Interpretive Summary: Studies on patients, large animal models and transgenic mouse models have shown a strong association of atrial fibrosis with atrial fibrillation (AF). However, it is unclear whether there is a causal relationship between atrial fibrosis and AF or whether these events appear as a result of independent pathological changes in the heart. We are testing the hypothesis that goats that overexpress TGF-ß1 (transforming growth factor beta1) specifically in cardiac myocytes will develop atrial fibrosis that in turn will lead to AF. Many aspects of AF-related remodeling have been studied comprehensively in goat models. However, these AF models are typically mechanically induced (eg, the rapid atrial pacing model). This unique transgenic goat model has the potential to offer insights into the role of fibrosis in AF initiation and progression without the confounding effects of mechanical AF induction. Somatic cell nuclear transfer (SCNT or cloning) was used to produce TGF-ß1 transgenic pregnancies. First, pcDNA3.1DV5-MHC-TGF-ß1cys33ser vector was constructed by subcloning the MHC-TGF-ß1 fragment from the plasmid pUC-BM20-MHC-TGF-ß1 into the pcDNA3.1D V5 vector. The NeonTM transfection system was used to electroporate primary goat fetal fibroblasts. After two weeks of G418 selection, the resulting G418 resistant colonies were screened by PCR to confirm transgene integration into goat genomic DNA. PCR positive cells were used for SCNT. Cloned embryos (n=264) were cultured for 12-60 h in vitro and then transferred into synchronized recipient females (n=15). Confirmation of pregnancy was done by ultrasonography on day 30 post-transfer. At the time of this abstract submission, 40% (6/15) of recipients were confirmed to be pregnant as determined by the presence of a heartbeat. The range for the stage of gestation is between day-60 and day-120. The first delivery date is April 28, 2012. Several reports documented no pregnancy losses after 30 days of gestation in goats. Therefore, we expect that most if not all of these pregnancies will result in delivery of live offspring. To our knowledge, this will be the first transgenic goat model generated for cardiovascular research.

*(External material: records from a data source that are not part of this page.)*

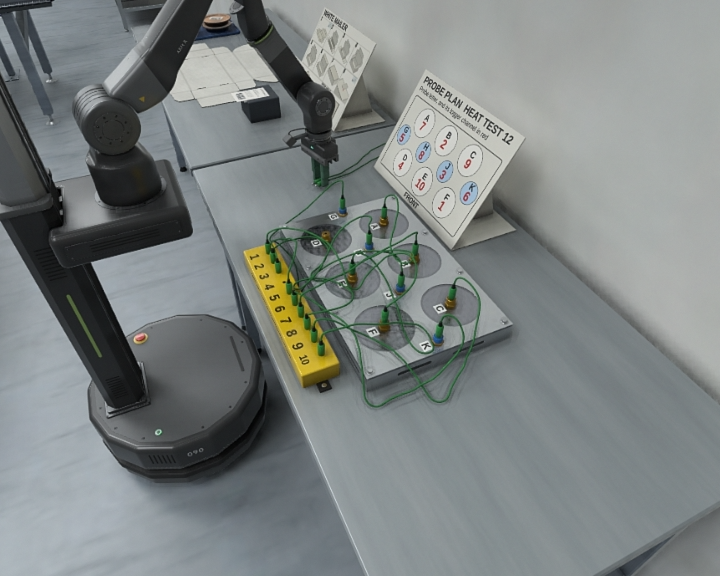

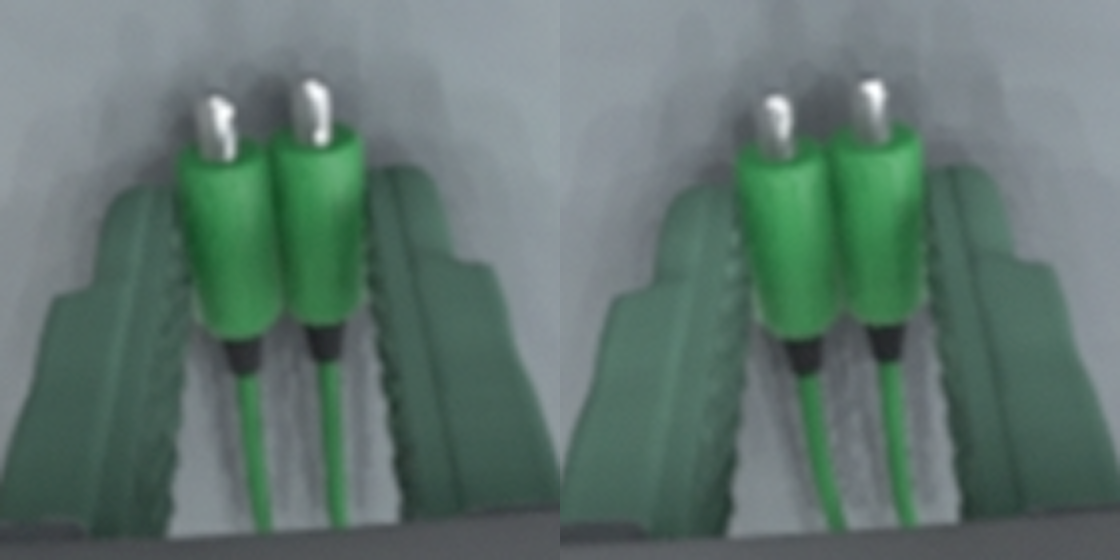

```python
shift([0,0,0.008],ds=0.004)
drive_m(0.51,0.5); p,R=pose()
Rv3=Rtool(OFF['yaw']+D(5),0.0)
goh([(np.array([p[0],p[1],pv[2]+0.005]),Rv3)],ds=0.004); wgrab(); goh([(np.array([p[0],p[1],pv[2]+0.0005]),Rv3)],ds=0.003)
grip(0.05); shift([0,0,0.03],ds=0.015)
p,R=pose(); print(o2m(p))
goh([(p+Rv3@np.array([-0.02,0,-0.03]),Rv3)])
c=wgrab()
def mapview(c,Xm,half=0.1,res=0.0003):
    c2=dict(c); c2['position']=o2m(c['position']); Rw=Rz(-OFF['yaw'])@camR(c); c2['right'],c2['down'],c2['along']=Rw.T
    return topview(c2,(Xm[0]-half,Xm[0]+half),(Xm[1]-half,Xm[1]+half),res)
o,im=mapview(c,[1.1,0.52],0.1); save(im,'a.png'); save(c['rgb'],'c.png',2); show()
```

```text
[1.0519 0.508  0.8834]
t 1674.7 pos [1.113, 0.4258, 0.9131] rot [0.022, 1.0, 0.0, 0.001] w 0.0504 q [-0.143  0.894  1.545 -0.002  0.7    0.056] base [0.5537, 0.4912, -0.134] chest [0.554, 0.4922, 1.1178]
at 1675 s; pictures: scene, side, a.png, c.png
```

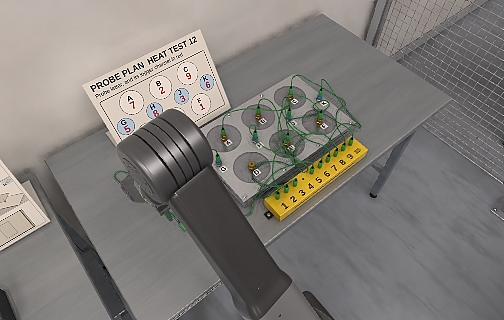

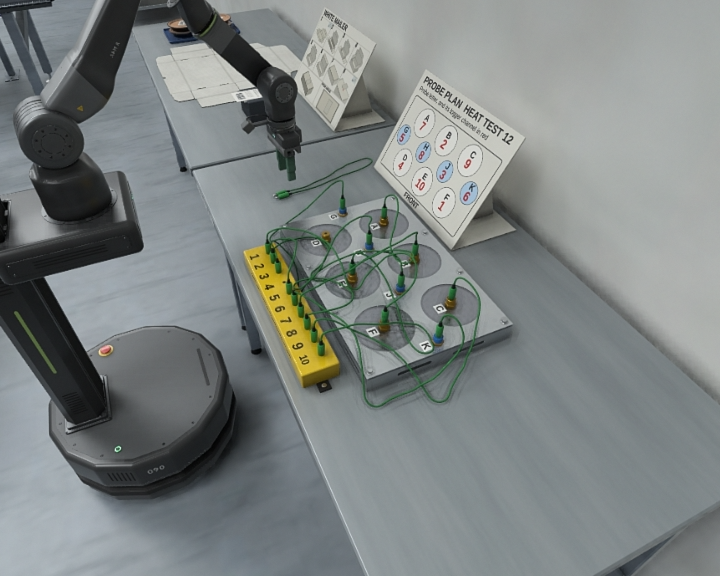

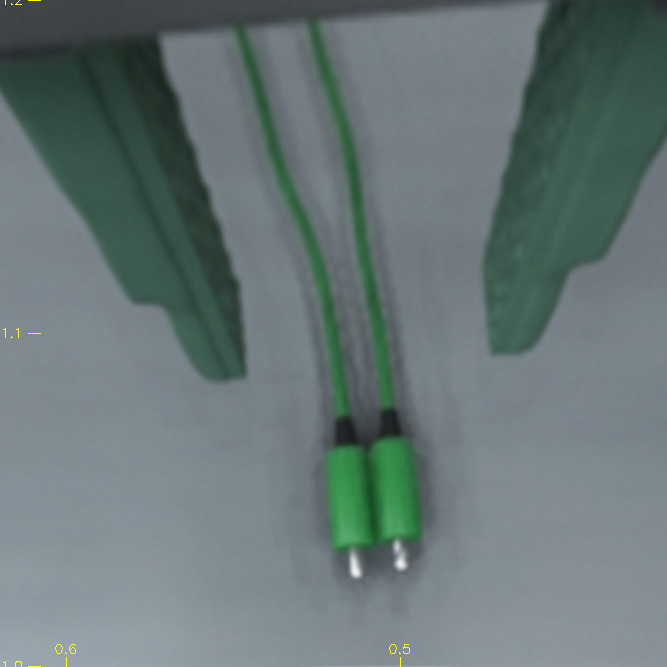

Technical Abstract: Studies on patients, large animal models and transgenic mouse models have shown a strong association of atrial fibrosis with atrial fibrillation (AF). However, it is unclear whether there is a causal relationship between atrial fibrosis and AF or whether these events appear as a result of independent pathological changes in the heart. We are testing the hypothesis that goats that overexpress TGF-ß1 (transforming growth factor beta1) specifically in cardiac myocytes will develop atrial fibrosis that in turn will lead to AF. Many aspects of AF-related remodeling have been studied comprehensively in goat models. However, these AF models are typically mechanically induced (eg, the rapid atrial pacing model). This unique transgenic goat model has the potential to offer insights into the role of fibrosis in AF initiation and progression without the confounding effects of mechanical AF induction. Somatic cell nuclear transfer (SCNT or cloning) was used to produce TGF-ß1 transgenic pregnancies. First, pcDNA3.1DV5-MHC-TGF-ß1cys33ser vector was constructed by subcloning the MHC-TGF-ß1 fragment from the plasmid pUC-BM20-MHC-TGF-ß1 into the pcDNA3.1D V5 vector. The NeonTM transfection system was used to electroporate primary goat fetal fibroblasts. After two weeks of G418 selection, the resulting G418 resistant colonies were screened by PCR to confirm transgene integration into goat genomic DNA. PCR positive cells were used for SCNT. Cloned embryos (n=264) were cultured for 12-60 h in vitro and then transferred into synchronized recipient females (n=15). Confirmation of pregnancy was done by ultrasonography on day 30 post-transfer. At the time of this abstract submission, 40% (6/15) of recipients were confirmed to be pregnant as determined by the presence of a heartbeat. The range for the stage of gestation is between day-60 and day-120. The first delivery date is April 28, 2012. Several reports documented no pregnancy losses after 30 days of gestation in goats. Therefore, we expect that most if not all of these pregnancies will result in delivery of live offspring. To our knowledge, this will be the first transgenic goat model generated for cardiovascular research.